Por otro lado, el contador también debería involucrarse más en la toma de decisiones del directorio, donde podría aportar una visión diferente. Al igual que debería haber ingenieros, expertos en fraude, comunicadores, técnicos del negocio. Y si son empresas multinacionales, también es importante que haya personas de otros países, que puedan sumar su propia idiosincrasia”, aporta Oscar Maiola.

“También hay que poner el acento en la capacitación de los empleados, que es lo primero que se suspende cuando se asoma una crisis”, sugiere el contador. Y agrega que “si el volumen de la empresa lo permite, lo que hay que hacer es tratar de generar volúmenes de auditoría continua. Hoy en día está todo sistematizado y se puede hacer un mapeo de los datos y los movimientos en el momento, de esta manera no habría que esperar a que llegue el contador para hacer un control”.

“Otro punto de mejora es que el auditor externo debe prestar especial atención al nivel de incentivos a empleados y directivos. Y que haya una línea de denuncias anónimas, en la que cualquiera, ya sea empleado, directivo, cliente, contratista, pueda realizar una denuncia. Sin embargo, como se dice habitualmente: ‘Basta que dos personas se pongan de acuerdo para que el control sea vulnerado’. Por eso es muy importante que no sea la misma persona la que hace todo el proceso dentro de la empresa. Tiene que haber una segregación de tareas. El que compra no puede ser el mismo que emite el cheque para pagar esa compra, ni el mismo que hace la conciliación bancaria ni la transferencia de dinero”, aporta Maiola en su tesis.
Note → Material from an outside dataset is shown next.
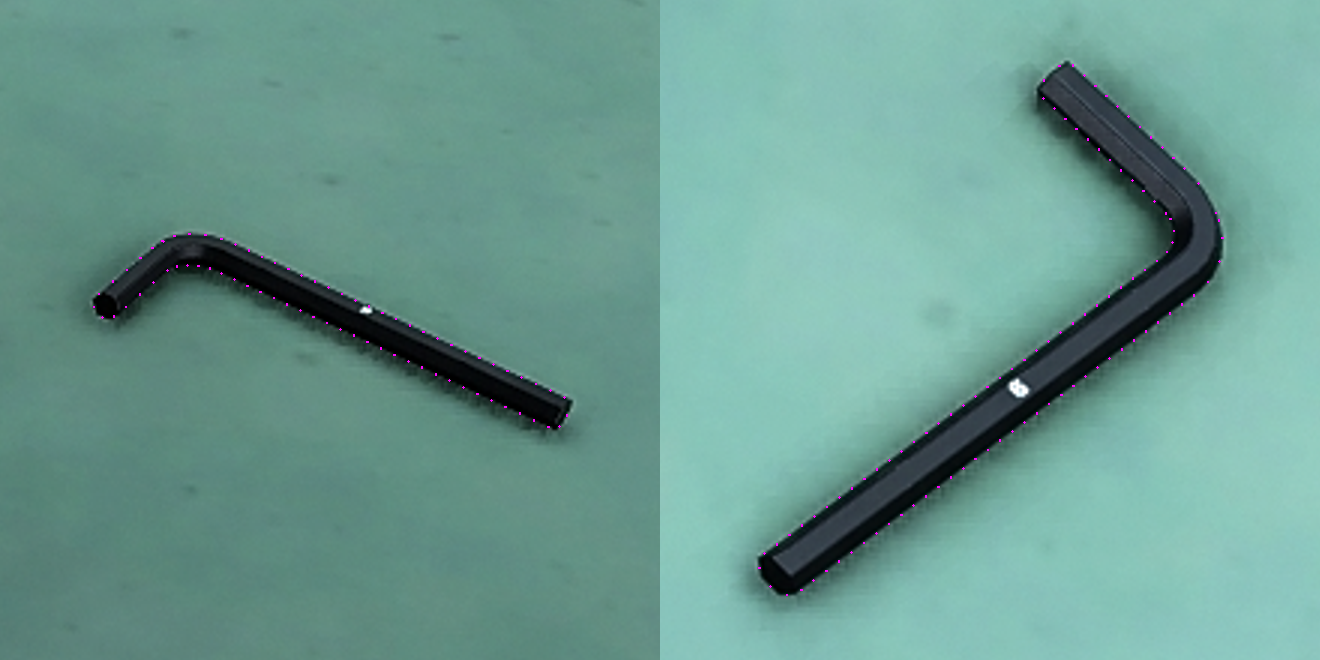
Algunas cuestiones curiosas de esto es que “varios delitos fueron descubiertos por denuncias de conyuges que se vieron perjudicadas o perjudicados porque no tuvieron acceso a parte del botín robado. Así como hubo casos de denuncias de un gerente sobre otro porque el primero no llegó a tener acceso al dinero producto de un hecho de corrupción o fraude que le habían prometido previamente”.